O bronze brasileiro nas Olimpíadas de Tóquio é o auge de uma carreira repleta de medalhas para Alison dos Santos, de 21 anos, que não começou no atletismo.
Foi no tatame, lutando judô, que o paulista, também conhecido como Piu, levou para casa os primeiros prêmios de sua trajetória no esporte em São Joaquim da Barra (SP), antes de se encantar pela corrida com barreiras, lembra a mãe, a aposentada Sueli Alves Pereira, de 50 anos.
São tantas medalhas, em competições regionais, que a família perdeu as contas.
Alison levou a primeira medalha brasileira do atletismo nos Jogos do Japão ao ganhar o bronze na prova final dos 400 metros com barreira das Olimpíadas. Ele não só cravou o terceiro melhor tempo com a marca de 46s72 como também bateu um novo recorde sul-americano e quebrou um tabu de 33 anos em uma prova individual de pista do atletismo olímpico.
De acordo com a família, o atleta deve voltar ao Brasil em 5 de agosto, mas ainda não sabe quando vai para São Joaquim da Barra. Segundo a mãe, a recepção vai ser calorosa e, se possível, com direito a trio-elétrico.
Menino ‘sapeca’ e batalhador
Nascido em São Joaquim da Barra em uma família com mais três irmãs, Alison dos Santos aprendeu cedo a superar obstáculos. Aos 10 meses de vida, ele dava os primeiros passos quando teve parte da cabeça queimada e ficou três meses internado após um acidente doméstico com óleo de cozinha quente, que caiu de uma panela.
Fato que ele superou e não impediu o menino de viver uma infância ativa, alegre e repleta de brincadeiras.Aluno de escola pública, o jovem estudou até a 5ª Série na Escola Estadual Genoveva Pinheiro Vieira de Vitta. Na sequência, prestou prova e conseguiu uma vaga na Escola Técnica Estadual (ETEC) Pedro Badran, onde concluiu o ensino médio.

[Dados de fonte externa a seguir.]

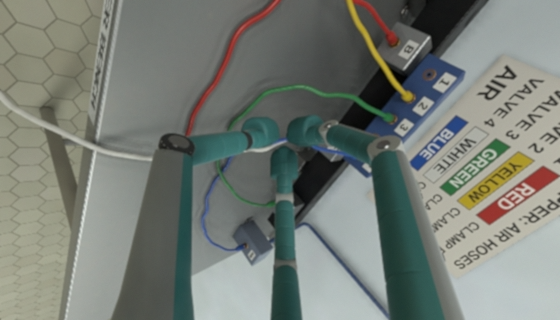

Sem descuidar dos estudos, o menino sempre teve uma forte ligação com o esporte, a começar pelo judô, que conheceu quando tinha 8 anos e praticou até os 13.
Segundo Sueli, ele só parou de praticar a arte marcial por conta de lesões que vinha sofrendo, entre elas uma no joelho durante uma competição, que não o afastou dos esportes, mas o fez repensar o que queria.

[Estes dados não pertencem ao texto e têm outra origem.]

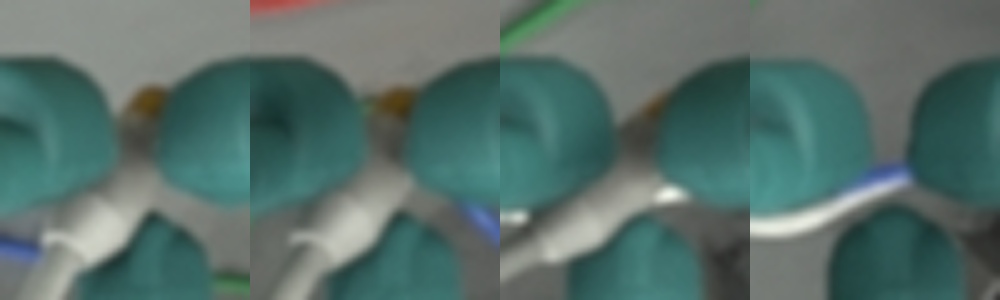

“Ele estava competindo e se machucou. Ele não pode continuar por essa razão. Aí ele voltou e falou assim: acho que não vai dar certo isso pra mim. Foi onde ele resolveu ir para o atletismo.”
O início no atletismo
Nesse período, Alison foi apresentado a outro projeto social da cidade, onde conheceu a corrida com barreiras. “Tinha uma técnica que estava procurando novos meninos pra fazer parte do projeto. É o Projeto do Edson, um projeto onde as crianças vão fazer atletismo. Tinha muitos amiguinhos dele que fizeram com ele”, lembra.
Logo, ele chamou atenção dos treinadores nessa modalidade. Técnica de Alison entre 2014 e 2018, Ana Fidélis conta que o jovem chegou tímido, mas aos poucos foi se soltando. “Quase não conversava, falava poucas palavras, mas com poucos meses o Alison já estava dançando”, brinca.
Ele também demonstrou que não só tinha gosto como também muita habilidade na corrida com barreiras.Lá, Alison permaneceu até os 17 anos antes de ir para o Esporte Clube Pinheiros, em São Paulo, e foi campeão em diversas competições regionais, estaduais e nacionais.
“Em 2017 ele foi campeão regional, campeão estadual, campeão brasileiro, campeão sul-americano, e campeão mundial. E tudo isso ajudou para que ele fosse treinar no Esporte Clube Pinheiros em 2018”, conta a ex-treinadora.A mãe se lembra de quando a coleção de medalhas começou a crescer. “Sempre que ele ia para uma competição, ele voltava com alguma medalha.”
Embora não imaginasse que o filho chegaria tão longe, Sueli conta que sempre apoiou Alison e via nele potencial e dedicação.